Images first shared on Reddit and then on Cheep show the push-me-pull-you agent alfresco the Fairmont Hotel in San Francisco. By the looks of things, it was being filmed ahead of its official reveal later this month.
@zoox going all in filming at the @FairmontSF today. Looks like 2021 to me! Exciting future ahead of us! #selfdrivingcars #innovation pic.twitter.com/8XjS4qPOcV
— Christian Claus (@Christian1Claus) December 6, 2020
Zoox, conceivably one of the lesser talked about self-driving startups, hasn’t kept its cartage absolutely under wraps, though.
Over the past few years it’s made no effort to abstruse its test vehicles, which have taken the form of adapted SUVs, or its free agent belvedere with no bodywork. Really, with these images, we assuredly get acceptance over how its bodywork will look.

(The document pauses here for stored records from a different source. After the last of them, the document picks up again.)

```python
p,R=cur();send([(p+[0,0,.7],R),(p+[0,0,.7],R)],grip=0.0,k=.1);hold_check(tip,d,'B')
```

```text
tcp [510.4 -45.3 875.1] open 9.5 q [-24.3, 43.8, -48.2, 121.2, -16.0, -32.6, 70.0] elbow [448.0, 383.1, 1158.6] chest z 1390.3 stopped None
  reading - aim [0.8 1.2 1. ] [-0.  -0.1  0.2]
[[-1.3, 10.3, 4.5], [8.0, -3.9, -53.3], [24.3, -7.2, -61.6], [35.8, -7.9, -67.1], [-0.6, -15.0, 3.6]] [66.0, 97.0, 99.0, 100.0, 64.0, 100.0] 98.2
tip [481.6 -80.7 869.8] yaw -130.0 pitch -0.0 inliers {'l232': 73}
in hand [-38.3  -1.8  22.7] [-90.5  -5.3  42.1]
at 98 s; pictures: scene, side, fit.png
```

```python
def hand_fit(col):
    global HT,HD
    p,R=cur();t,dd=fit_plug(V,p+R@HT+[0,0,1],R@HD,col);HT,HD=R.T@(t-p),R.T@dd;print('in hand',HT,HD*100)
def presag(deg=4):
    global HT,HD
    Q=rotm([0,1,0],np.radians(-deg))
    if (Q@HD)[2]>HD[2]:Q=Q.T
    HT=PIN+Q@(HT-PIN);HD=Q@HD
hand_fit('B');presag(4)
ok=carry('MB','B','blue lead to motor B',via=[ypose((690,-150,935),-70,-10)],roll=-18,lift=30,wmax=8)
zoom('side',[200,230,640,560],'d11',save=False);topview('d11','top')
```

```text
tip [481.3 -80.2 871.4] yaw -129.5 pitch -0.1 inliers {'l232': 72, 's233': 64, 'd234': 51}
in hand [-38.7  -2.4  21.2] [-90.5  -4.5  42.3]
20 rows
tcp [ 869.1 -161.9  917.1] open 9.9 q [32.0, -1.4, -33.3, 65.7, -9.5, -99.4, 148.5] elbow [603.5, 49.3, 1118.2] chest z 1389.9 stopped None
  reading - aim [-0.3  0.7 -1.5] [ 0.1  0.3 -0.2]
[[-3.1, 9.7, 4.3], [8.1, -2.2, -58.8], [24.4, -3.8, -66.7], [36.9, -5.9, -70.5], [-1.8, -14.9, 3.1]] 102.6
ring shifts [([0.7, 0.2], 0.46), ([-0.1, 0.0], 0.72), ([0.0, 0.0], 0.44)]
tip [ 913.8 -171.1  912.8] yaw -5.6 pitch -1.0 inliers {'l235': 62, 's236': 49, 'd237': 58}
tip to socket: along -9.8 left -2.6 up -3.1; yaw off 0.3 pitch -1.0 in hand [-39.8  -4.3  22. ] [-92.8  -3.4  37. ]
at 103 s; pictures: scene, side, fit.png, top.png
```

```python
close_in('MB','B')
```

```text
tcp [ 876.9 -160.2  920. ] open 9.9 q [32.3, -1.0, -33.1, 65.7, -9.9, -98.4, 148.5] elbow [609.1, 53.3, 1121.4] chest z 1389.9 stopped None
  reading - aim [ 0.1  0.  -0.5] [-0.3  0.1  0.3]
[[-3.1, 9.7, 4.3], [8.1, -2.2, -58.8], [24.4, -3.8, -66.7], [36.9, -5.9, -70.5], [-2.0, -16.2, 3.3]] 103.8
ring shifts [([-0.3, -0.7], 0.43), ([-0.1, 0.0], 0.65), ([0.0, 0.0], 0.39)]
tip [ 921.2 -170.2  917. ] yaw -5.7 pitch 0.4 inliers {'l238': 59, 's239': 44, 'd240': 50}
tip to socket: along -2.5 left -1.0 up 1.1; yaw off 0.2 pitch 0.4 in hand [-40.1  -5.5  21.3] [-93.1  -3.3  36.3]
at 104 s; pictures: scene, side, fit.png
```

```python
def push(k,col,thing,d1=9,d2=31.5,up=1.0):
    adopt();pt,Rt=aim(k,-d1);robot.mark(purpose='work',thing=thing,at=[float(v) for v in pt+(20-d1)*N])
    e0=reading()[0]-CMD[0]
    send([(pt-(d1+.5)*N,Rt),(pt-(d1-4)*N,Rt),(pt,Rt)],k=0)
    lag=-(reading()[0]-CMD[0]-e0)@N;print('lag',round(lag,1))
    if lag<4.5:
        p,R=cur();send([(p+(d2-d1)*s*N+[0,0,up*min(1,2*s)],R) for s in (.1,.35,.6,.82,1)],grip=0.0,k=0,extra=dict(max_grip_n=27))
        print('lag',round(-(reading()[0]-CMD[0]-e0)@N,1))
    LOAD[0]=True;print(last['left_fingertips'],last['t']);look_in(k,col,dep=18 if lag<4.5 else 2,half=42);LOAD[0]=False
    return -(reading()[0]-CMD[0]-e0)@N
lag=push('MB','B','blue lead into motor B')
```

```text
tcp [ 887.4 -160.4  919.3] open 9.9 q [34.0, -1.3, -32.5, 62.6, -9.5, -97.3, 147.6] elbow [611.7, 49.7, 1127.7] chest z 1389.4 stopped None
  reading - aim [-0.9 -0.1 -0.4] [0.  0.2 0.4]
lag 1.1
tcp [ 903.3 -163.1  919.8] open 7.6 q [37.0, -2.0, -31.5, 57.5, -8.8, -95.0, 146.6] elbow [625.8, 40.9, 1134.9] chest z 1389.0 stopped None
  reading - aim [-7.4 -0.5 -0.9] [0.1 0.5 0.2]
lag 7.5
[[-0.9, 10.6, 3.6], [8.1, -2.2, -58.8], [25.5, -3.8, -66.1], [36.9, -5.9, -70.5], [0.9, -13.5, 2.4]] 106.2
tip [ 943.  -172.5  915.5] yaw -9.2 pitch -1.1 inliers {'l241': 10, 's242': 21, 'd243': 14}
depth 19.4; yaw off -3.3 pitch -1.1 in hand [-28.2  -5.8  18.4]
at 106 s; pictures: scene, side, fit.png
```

What’s also clear, is that it will have bus-style doors on the side in the middle of the vehicle, which will allow cartage to climb aboard and alight with ease.
With that, it also seems that all commuter seats will face each other, aggressive appear the middle of the vehicle. We saw this as a achievability when the aggregation hosted a press day at its HQ, and its VH1 test cartage had that same layout.

Obviously, there is no space for a human driver, because being a self-driving car, it doesn’t need one.
Zoox has also teased a reveal video on its YouTube, which gives around annihilation away, but does show the shape of the headlights and an blocked silhouette.
The outline of the agent echoes the shape of the agent in the images shared on Reddit, so I think we can take those as being adumbrative of what will be apparent next week.
Earlier this year, online business giant Amazon bought Zoox for $1.2 billion, making it the company’s better foray into self-driving tech and one of the company’s better ever acquisitions.
At the time, it wasn’t clear what Amazon was going to do with Zoox. The online store already owns a scattering of robotics and free agent companies that developed its barn robots.
Amazon said it wanted to help Zoox apprehend its dream, but it’s rare that acquisitions of this scale happen just to help out. For now, Zoox is being left to its own devices, but it’s absurd that will always be the case forever.